M. Julien Bargeton.  - Ah bon !

M. Bruno Retailleau.  - Ne gâchez pas une fenêtre exceptionnelle : la croissance revient. Demain, le prix du pétrole, les taux d'intérêts peuvent remonter.

Ne gâchez pas cette chance. (Vifs applaudissements sur les bancs du groupe Les Républicains et sur quelques bancs du groupe UC)

M. Claude Raynal .  - Je voulais partager avec vous une première satisfaction : celle de faire enfin mon travail de parlementaire. L'année dernière...

M. Philippe Dallier.  - On l'a fait !

M. Claude Raynal.  - Tout à votre primaire, vous aviez prétexté...

M. Philippe Dallier.  - Et le rapport de la Cour des comptes ?

M. Claude Raynal.  - Une insincérité budgétaire dont vous disiez, Monsieur le rapporteur général, qu'elle frôlait « l'irréalisme », je me souviens très bien de ce terme, alors que la Cour des comptes a établi depuis l'imprécision à 4 milliards, sur 236 - et que la croissance estimée à 1,5 %, s'est établie à 1,7 voire 1,8 %...

Je le sais bien : quand la croissance est faible, c'est la faute du Gouvernement ; quand elle se redresse, c'est la conjoncture.

Mme Dominique Estrosi Sassone.  - Parlez du PLF !

M. Claude Raynal.  - N'est-il pas plus facile de faire un budget avec 3 % de déficit public et 1,8 % de croissance plutôt qu'en 2013, avec un déficit à 5,2% et une croissance à 0,2% ? Qui plus est, vous y parvenez aujourd'hui grâce aux collectivités territoriales et à la sécurité sociale... Cela doit, nous espérons que notre pays pourra sortir de la procédure pour déficit excessif.

Ce projet de loi de finances est marqué par une réduction de la fiscalité du capital, gagée par une aggravation des charges et une économie de dépenses.

La mesure majeure est la réforme de la fiscalité du capital avec le PFU et l'IFI conduisant à une perte de recettes de 4,5 milliards d'euros en 2018 et 5,5 milliards en 2019.

Nous ne saurions adhérer aux motivations idéologiques, libérales qui fondent ces mesures.
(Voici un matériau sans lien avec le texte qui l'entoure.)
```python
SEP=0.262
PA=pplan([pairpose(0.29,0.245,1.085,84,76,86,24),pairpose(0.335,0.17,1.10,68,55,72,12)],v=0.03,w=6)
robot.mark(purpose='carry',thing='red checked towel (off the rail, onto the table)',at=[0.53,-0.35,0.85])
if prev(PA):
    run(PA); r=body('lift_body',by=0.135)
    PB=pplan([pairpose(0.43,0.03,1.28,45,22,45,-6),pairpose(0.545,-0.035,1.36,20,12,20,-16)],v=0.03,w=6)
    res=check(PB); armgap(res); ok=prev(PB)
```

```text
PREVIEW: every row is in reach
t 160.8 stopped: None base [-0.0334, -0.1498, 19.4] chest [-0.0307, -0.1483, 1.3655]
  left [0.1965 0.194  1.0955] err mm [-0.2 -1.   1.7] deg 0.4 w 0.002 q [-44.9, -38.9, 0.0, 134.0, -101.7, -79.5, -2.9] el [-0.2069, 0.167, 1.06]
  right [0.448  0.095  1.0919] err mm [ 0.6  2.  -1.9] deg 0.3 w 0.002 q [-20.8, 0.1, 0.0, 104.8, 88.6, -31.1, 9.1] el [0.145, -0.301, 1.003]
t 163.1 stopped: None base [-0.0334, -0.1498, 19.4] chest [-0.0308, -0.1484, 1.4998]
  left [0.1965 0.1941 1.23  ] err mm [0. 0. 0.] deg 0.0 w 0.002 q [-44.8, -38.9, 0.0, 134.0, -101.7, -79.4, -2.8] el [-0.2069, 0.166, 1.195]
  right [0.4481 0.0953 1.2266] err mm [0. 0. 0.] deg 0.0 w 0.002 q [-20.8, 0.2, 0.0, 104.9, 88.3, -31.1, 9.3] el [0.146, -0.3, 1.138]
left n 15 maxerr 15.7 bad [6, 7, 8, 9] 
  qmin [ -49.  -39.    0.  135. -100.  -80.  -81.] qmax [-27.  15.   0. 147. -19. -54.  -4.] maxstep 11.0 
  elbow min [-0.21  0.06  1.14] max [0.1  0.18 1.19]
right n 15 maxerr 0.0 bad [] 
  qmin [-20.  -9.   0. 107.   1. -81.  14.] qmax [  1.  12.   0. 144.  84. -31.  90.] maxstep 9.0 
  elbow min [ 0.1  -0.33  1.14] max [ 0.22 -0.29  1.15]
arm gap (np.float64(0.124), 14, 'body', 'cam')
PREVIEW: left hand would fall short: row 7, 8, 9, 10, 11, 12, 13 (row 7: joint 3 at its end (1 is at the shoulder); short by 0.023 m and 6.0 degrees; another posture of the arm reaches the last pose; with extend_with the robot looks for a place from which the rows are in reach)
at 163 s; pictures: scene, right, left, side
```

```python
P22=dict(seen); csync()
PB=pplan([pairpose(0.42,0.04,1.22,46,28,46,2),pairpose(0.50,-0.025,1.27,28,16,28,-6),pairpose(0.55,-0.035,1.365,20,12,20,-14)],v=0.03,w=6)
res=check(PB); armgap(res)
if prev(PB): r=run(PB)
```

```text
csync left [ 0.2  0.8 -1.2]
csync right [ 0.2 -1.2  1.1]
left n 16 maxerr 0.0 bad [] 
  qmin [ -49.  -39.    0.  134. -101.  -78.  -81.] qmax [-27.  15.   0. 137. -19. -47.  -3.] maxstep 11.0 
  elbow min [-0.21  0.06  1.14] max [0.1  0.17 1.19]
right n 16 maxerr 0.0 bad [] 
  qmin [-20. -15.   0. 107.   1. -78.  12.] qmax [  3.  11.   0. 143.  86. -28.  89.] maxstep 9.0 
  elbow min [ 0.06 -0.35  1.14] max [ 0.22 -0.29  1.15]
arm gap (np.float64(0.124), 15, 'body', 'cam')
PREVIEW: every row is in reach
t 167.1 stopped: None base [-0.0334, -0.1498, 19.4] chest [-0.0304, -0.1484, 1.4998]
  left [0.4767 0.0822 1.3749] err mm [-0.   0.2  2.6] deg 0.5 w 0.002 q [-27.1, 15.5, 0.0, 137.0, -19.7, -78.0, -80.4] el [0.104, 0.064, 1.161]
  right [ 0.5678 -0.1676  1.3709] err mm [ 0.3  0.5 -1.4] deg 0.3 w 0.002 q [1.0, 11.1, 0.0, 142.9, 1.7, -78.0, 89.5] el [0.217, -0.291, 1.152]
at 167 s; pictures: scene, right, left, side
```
Elles rompent l'égalité instituée en 2013 entre revenus du capital et du travail. Elles favorisent les plus gros revenus, pour qui le capital mobilier est le plus fort. Les cent plus gros contribuables économiseront ainsi 150 millions d'euros d'impôt par an ! Vous prétendez qu'ils les réinvestiront dans l'économie réelle ? Cela relève de la foi du charbonnier !

Partageant le même constat sur l'IFI, la majorité sénatoriale veut supprimer l'ISF, ce qui ferait perdre 1 milliard d'euros. LaREM s'acquitte d'une promesse que cette majorité n'a jamais osé tenir. Or 5 milliards par an ne seraient-ils pas mieux utilisés à doter la banque publique d'investissement, dont l'activité est unanimement saluée, ou l'Agence des participations de l'État ?

Non à l'IFI, mais oui à l'ISF. Ne parlons pas des taxes cosmétiques sur les yachts ou les voitures de luxe, dont l'Assemblée nationale aurait pu se passer : quand on fait des choix, il faut les assumer... (M. Philippe Dallier le confirme.)

Les socialistes ont toujours considéré la taxe d'habitation comme injuste pour les Français et les collectivités territoriales. Nous ne voterons pas l'amendement de suppression de la majorité sénatoriale. Mais les collectivités territoriales ne doivent pas être touchées par cette mesure. Le Premier ministre a dit que la Conférence nationale des territoires aurait son mot à dire : qu'en est-il, Monsieur le Ministre ?

La réforme en profondeur de la fiscalité locale de 2018 fera de cette année une année décisive.

Les socialistes sont hostiles à la réforme de l'ISF, consternés par la brutalité des décisions sur les emplois aidés, favorables aux dégrèvements de taxe d'habitation, sous réserve d'une réforme globale et concertée, en 2018, de la fiscalité locale. (Applaudissements sur les bancs du groupe SOCR)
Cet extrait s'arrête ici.